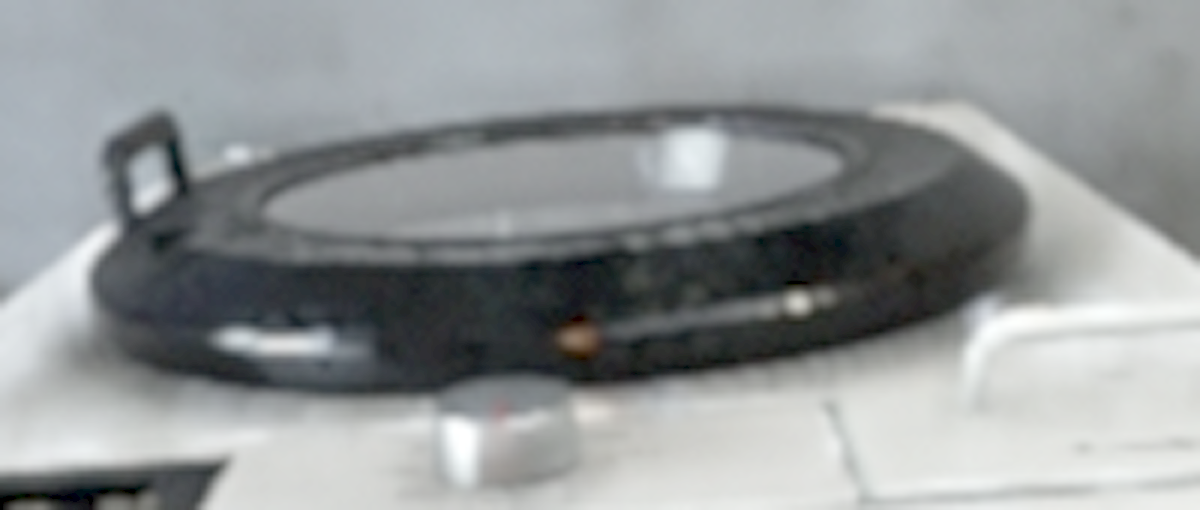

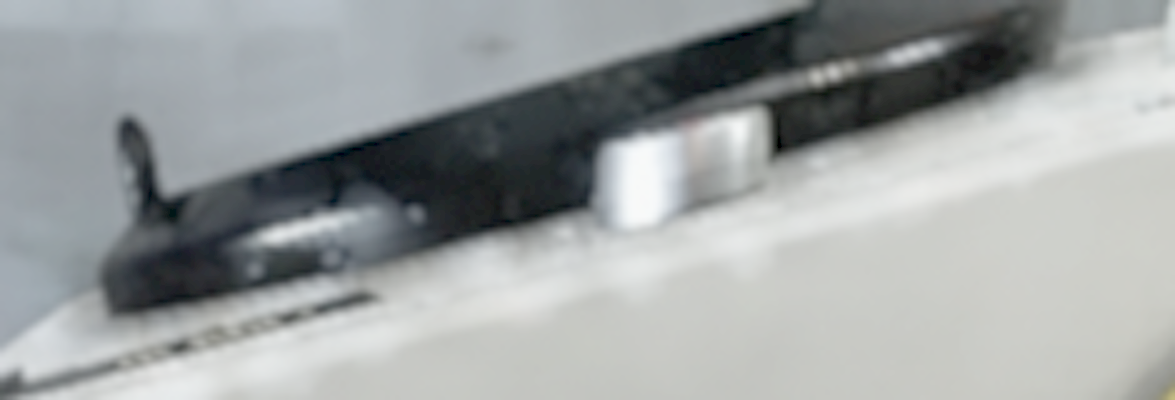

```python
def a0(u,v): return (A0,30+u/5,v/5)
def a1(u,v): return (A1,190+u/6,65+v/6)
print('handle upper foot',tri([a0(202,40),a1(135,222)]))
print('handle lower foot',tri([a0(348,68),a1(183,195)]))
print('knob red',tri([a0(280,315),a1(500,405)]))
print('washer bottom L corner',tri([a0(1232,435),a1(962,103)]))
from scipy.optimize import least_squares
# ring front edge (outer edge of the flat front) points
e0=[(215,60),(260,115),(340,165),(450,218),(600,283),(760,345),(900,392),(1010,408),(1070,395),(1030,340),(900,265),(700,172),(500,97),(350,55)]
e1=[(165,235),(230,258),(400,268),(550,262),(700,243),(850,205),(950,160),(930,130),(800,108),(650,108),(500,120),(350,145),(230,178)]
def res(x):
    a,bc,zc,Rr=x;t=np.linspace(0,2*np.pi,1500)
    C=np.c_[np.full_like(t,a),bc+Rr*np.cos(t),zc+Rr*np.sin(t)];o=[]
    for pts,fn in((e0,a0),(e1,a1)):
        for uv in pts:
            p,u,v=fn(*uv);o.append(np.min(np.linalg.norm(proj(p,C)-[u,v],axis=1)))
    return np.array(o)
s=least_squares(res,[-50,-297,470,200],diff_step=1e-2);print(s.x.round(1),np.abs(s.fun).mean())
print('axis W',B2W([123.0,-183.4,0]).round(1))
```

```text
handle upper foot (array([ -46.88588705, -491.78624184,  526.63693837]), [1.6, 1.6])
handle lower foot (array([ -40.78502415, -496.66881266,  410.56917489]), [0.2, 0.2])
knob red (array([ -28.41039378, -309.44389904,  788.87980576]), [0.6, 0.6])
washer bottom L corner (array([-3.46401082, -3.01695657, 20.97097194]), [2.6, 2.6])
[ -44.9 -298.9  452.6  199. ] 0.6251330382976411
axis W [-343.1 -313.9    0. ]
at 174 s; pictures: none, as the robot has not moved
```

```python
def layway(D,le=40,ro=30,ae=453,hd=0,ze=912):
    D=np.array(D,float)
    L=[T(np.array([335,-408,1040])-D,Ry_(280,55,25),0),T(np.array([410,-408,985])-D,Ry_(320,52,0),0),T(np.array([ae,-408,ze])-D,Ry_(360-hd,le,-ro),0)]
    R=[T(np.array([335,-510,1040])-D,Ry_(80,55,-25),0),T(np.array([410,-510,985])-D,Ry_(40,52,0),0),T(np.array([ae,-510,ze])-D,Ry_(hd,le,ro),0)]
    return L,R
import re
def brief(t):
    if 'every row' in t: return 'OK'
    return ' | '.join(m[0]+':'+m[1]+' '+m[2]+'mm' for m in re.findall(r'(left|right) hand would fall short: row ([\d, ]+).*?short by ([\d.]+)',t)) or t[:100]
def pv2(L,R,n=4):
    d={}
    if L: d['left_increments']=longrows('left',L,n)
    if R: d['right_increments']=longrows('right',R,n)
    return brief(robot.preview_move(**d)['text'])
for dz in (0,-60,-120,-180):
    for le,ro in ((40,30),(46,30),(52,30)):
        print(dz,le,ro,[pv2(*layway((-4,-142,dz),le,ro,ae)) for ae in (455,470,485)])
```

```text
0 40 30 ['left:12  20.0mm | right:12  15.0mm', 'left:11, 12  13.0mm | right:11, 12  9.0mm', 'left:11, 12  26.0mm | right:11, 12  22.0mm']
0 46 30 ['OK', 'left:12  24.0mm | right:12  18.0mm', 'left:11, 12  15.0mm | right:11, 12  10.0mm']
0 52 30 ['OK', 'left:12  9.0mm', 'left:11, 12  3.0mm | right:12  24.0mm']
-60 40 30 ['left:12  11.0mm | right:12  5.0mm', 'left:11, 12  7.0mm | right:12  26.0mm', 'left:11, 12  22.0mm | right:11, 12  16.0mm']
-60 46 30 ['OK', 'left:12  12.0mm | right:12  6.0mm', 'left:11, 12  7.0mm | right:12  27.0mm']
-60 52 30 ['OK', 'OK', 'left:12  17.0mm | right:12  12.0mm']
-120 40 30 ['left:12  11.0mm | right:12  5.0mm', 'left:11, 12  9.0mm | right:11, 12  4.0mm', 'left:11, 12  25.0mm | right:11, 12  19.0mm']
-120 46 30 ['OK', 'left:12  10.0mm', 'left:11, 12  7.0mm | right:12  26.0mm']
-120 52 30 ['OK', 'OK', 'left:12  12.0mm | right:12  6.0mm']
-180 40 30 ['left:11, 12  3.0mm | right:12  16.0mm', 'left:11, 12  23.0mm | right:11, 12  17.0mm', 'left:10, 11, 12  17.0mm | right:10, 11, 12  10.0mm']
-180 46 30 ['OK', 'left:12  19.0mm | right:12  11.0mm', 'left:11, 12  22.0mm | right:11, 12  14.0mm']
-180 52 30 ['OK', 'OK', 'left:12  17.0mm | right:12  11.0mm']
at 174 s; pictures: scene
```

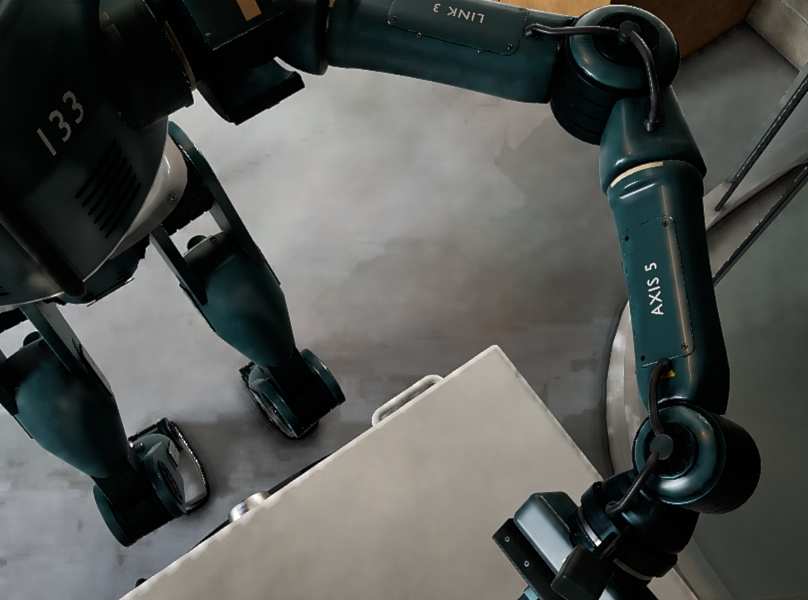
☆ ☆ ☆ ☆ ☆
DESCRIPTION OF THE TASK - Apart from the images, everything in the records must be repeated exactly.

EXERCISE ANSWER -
```python
def a0(u,v): return (A0,30+u/5,v/5)
def a1(u,v): return (A1,190+u/6,65+v/6)
print('handle upper foot',tri([a0(202,40),a1(135,222)]))
print('handle lower foot',tri([a0(348,68),a1(183,195)]))
print('knob red',tri([a0(280,315),a1(500,405)]))
print('washer bottom L corner',tri([a0(1232,435),a1(962,103)]))
from scipy.optimize import least_squares
# ring front edge (outer edge of the flat front) points
e0=[(215,60),(260,115),(340,165),(450,218),(600,283),(760,345),(900,392),(1010,408),(1070,395),(1030,340),(900,265),(700,172),(500,97),(350,55)]
e1=[(165,235),(230,258),(400,268),(550,262),(700,243),(850,205),(950,160),(930,130),(800,108),(650,108),(500,120),(350,145),(230,178)]
def res(x):
    a,bc,zc,Rr=x;t=np.linspace(0,2*np.pi,1500)
    C=np.c_[np.full_like(t,a),bc+Rr*np.cos(t),zc+Rr*np.sin(t)];o=[]
    for pts,fn in((e0,a0),(e1,a1)):
        for uv in pts:
            p,u,v=fn(*uv);o.append(np.min(np.linalg.norm(proj(p,C)-[u,v],axis=1)))
    return np.array(o)
s=least_squares(res,[-50,-297,470,200],diff_step=1e-2);print(s.x.round(1),np.abs(s.fun).mean())
print('axis W',B2W([123.0,-183.4,0]).round(1))
```

```text
handle upper foot (array([ -46.88588705, -491.78624184,  526.63693837]), [1.6, 1.6])
handle lower foot (array([ -40.78502415, -496.66881266,  410.56917489]), [0.2, 0.2])
knob red (array([ -28.41039378, -309.44389904,  788.87980576]), [0.6, 0.6])
washer bottom L corner (array([-3.46401082, -3.01695657, 20.97097194]), [2.6, 2.6])
[ -44.9 -298.9  452.6  199. ] 0.6251330382976411
axis W [-343.1 -313.9    0. ]
at 174 s; pictures: none, as the robot has not moved
```

```python
def layway(D,le=40,ro=30,ae=453,hd=0,ze=912):
    D=np.array(D,float)
    L=[T(np.array([335,-408,1040])-D,Ry_(280,55,25),0),T(np.array([410,-408,985])-D,Ry_(320,52,0),0),T(np.array([ae,-408,ze])-D,Ry_(360-hd,le,-ro),0)]
    R=[T(np.array([335,-510,1040])-D,Ry_(80,55,-25),0),T(np.array([410,-510,985])-D,Ry_(40,52,0),0),T(np.array([ae,-510,ze])-D,Ry_(hd,le,ro),0)]
    return L,R
import re
def brief(t):
    if 'every row' in t: return 'OK'
    return ' | '.join(m[0]+':'+m[1]+' '+m[2]+'mm' for m in re.findall(r'(left|right) hand would fall short: row ([\d, ]+).*?short by ([\d.]+)',t)) or t[:100]
def pv2(L,R,n=4):
    d={}
    if L: d['left_increments']=longrows('left',L,n)
    if R: d['right_increments']=longrows('right',R,n)
    return brief(robot.preview_move(**d)['text'])
for dz in (0,-60,-120,-180):
    for le,ro in ((40,30),(46,30),(52,30)):
        print(dz,le,ro,[pv2(*layway((-4,-142,dz),le,ro,ae)) for ae in (455,470,485)])
```

```text
0 40 30 ['left:12  20.0mm | right:12  15.0mm', 'left:11, 12  13.0mm | right:11, 12  9.0mm', 'left:11, 12  26.0mm | right:11, 12  22.0mm']
0 46 30 ['OK', 'left:12  24.0mm | right:12  18.0mm', 'left:11, 12  15.0mm | right:11, 12  10.0mm']
0 52 30 ['OK', 'left:12  9.0mm', 'left:11, 12  3.0mm | right:12  24.0mm']
-60 40 30 ['left:12  11.0mm | right:12  5.0mm', 'left:11, 12  7.0mm | right:12  26.0mm', 'left:11, 12  22.0mm | right:11, 12  16.0mm']
-60 46 30 ['OK', 'left:12  12.0mm | right:12  6.0mm', 'left:11, 12  7.0mm | right:12  27.0mm']
-60 52 30 ['OK', 'OK', 'left:12  17.0mm | right:12  12.0mm']
-120 40 30 ['left:12  11.0mm | right:12  5.0mm', 'left:11, 12  9.0mm | right:11, 12  4.0mm', 'left:11, 12  25.0mm | right:11, 12  19.0mm']
-120 46 30 ['OK', 'left:12  10.0mm', 'left:11, 12  7.0mm | right:12  26.0mm']
-120 52 30 ['OK', 'OK', 'left:12  12.0mm | right:12  6.0mm']
-180 40 30 ['left:11, 12  3.0mm | right:12  16.0mm', 'left:11, 12  23.0mm | right:11, 12  17.0mm', 'left:10, 11, 12  17.0mm | right:10, 11, 12  10.0mm']
-180 46 30 ['OK', 'left:12  19.0mm | right:12  11.0mm', 'left:11, 12  22.0mm | right:11, 12  14.0mm']
-180 52 30 ['OK', 'OK', 'left:12  17.0mm | right:12  11.0mm']
at 174 s; pictures: scene
```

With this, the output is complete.